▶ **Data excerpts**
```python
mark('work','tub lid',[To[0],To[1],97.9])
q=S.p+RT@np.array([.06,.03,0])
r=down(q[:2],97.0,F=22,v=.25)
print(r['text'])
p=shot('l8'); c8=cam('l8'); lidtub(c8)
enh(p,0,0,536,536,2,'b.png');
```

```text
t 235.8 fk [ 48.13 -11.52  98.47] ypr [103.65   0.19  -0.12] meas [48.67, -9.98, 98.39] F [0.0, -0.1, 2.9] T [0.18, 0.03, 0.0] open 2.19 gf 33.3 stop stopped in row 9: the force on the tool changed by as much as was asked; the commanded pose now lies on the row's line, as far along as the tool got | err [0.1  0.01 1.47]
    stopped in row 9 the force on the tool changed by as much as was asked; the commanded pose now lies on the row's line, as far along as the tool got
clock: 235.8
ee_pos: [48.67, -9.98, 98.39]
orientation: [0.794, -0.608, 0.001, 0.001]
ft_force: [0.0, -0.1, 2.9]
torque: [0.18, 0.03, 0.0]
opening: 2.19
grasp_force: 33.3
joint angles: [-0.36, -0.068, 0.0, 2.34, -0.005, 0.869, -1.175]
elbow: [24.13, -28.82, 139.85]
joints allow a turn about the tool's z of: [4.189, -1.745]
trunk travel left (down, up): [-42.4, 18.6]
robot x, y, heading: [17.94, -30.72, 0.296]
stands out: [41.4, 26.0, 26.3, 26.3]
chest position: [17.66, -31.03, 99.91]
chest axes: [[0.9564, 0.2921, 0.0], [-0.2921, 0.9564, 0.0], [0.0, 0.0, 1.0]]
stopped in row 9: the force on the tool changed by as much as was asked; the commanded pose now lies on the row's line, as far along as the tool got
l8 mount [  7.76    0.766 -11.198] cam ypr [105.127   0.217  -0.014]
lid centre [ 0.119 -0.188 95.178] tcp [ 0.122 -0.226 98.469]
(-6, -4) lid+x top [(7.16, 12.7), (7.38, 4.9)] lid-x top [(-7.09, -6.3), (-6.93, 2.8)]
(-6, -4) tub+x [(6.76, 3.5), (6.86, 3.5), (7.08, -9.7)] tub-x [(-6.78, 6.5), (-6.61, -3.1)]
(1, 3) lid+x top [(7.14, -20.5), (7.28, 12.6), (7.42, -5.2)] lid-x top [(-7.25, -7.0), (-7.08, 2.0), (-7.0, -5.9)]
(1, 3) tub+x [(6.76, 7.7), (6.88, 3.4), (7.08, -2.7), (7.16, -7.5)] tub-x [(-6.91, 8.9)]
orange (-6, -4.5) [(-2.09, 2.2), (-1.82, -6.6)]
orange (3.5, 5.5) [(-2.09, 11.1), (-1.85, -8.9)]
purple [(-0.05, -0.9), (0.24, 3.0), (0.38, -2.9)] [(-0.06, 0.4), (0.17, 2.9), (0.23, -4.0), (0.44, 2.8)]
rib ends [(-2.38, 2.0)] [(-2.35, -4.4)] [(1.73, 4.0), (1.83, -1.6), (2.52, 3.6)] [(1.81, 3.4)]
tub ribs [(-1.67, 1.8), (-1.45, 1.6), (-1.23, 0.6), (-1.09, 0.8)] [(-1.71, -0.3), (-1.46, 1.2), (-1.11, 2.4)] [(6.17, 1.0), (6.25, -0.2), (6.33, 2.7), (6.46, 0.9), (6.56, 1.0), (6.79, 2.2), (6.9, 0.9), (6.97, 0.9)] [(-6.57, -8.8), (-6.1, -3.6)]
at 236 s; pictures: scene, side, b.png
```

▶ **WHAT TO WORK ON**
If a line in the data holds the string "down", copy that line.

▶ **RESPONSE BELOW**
r=down(q[:2],97.0,F=22,v=.25)
trunk travel left (down, up): [-42.4, 18.6]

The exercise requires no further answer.